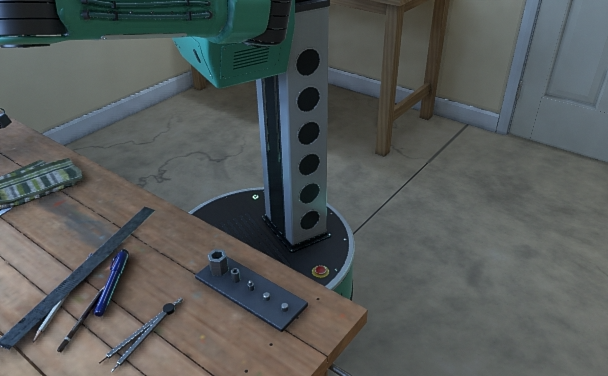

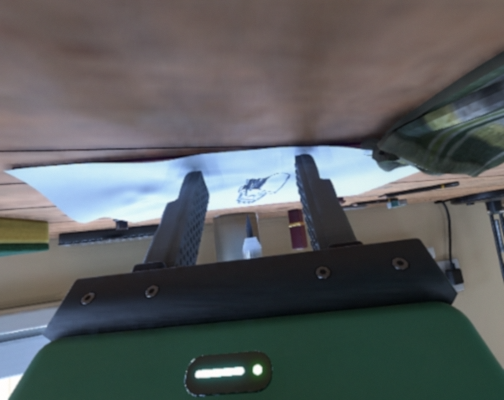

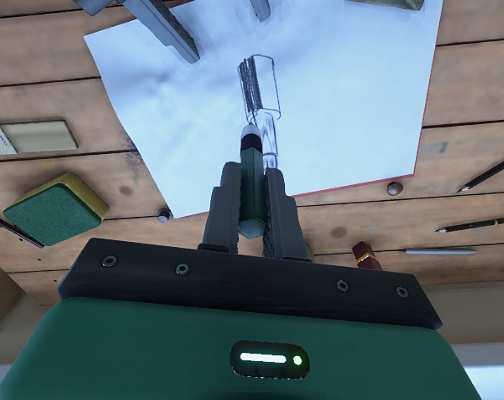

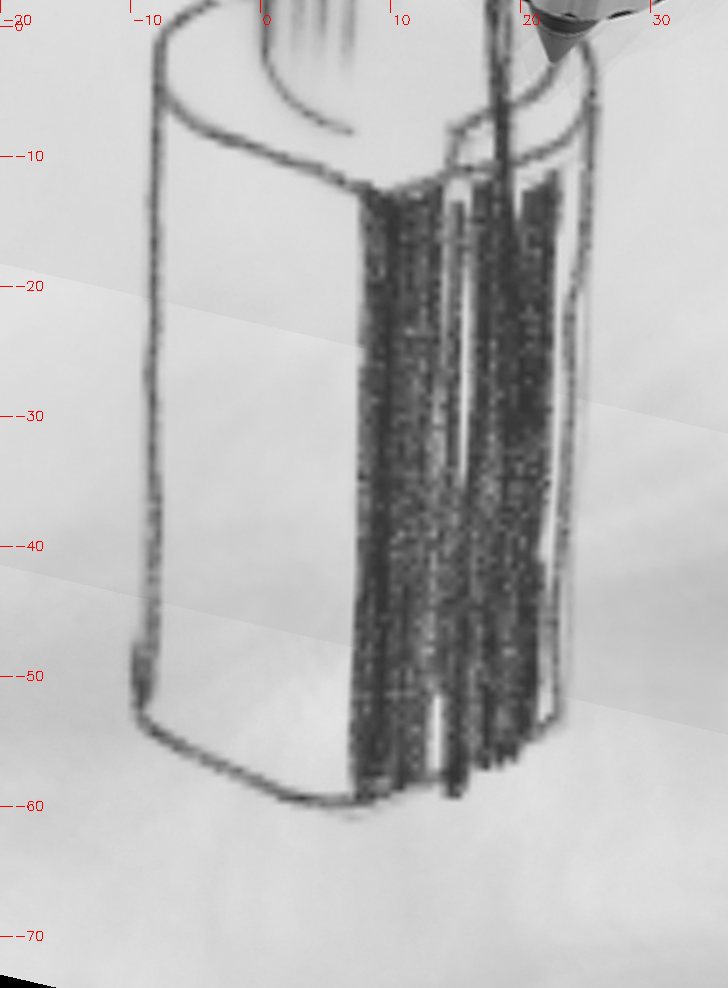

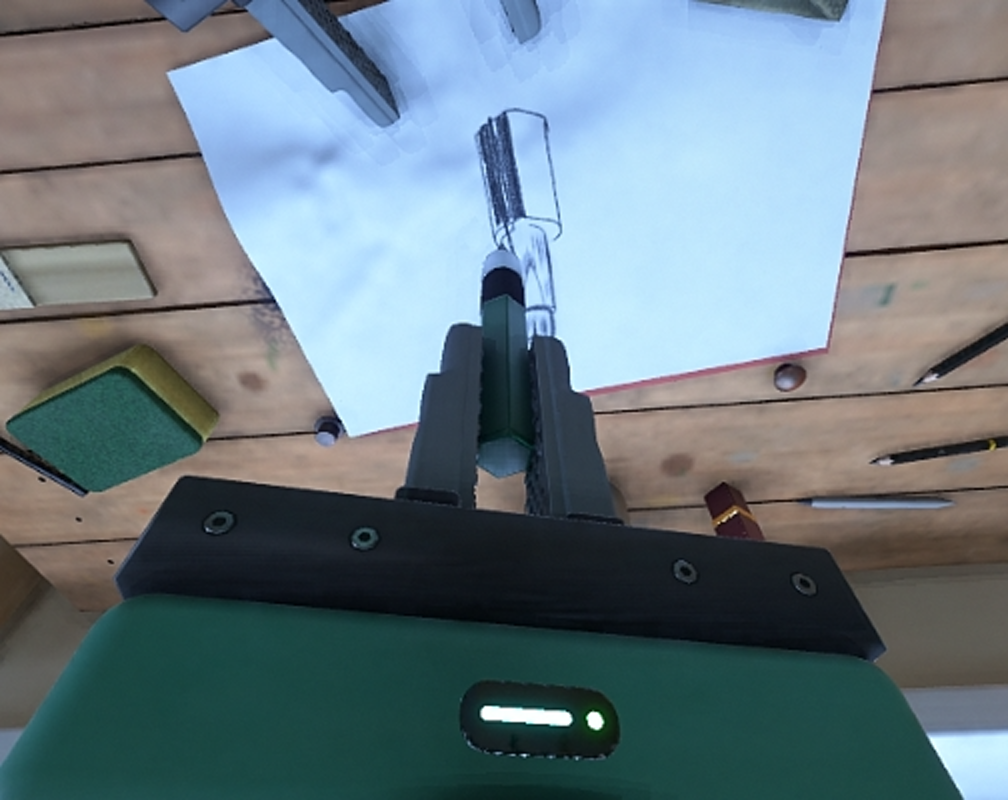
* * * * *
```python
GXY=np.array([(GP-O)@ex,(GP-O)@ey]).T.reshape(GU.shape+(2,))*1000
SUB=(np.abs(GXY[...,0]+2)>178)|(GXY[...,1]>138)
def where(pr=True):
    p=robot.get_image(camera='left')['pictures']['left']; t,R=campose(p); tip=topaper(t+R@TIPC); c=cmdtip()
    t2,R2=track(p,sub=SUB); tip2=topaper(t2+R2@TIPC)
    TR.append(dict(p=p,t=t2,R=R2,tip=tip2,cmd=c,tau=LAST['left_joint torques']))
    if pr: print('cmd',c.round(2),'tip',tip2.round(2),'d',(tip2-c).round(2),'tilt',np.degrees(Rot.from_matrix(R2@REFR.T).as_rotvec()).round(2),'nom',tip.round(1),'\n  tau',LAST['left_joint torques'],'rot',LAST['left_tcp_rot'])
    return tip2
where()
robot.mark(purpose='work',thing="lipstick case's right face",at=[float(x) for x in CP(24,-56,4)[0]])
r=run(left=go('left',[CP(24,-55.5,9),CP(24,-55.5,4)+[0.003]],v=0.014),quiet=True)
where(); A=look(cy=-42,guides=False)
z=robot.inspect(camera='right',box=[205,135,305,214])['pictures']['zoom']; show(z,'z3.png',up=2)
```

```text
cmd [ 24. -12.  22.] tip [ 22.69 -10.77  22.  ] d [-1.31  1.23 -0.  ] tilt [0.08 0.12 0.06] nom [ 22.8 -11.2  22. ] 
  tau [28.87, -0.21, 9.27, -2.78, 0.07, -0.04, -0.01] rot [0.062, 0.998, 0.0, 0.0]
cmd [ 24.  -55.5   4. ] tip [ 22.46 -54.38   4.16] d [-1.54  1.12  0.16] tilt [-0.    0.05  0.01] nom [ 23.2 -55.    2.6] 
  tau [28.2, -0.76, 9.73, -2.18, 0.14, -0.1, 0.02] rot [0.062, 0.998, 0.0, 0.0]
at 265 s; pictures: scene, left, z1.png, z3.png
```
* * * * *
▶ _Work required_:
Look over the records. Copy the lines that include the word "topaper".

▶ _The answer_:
    p=robot.get_image(camera='left')['pictures']['left']; t,R=campose(p); tip=topaper(t+R@TIPC); c=cmdtip()
    t2,R2=track(p,sub=SUB); tip2=topaper(t2+R2@TIPC)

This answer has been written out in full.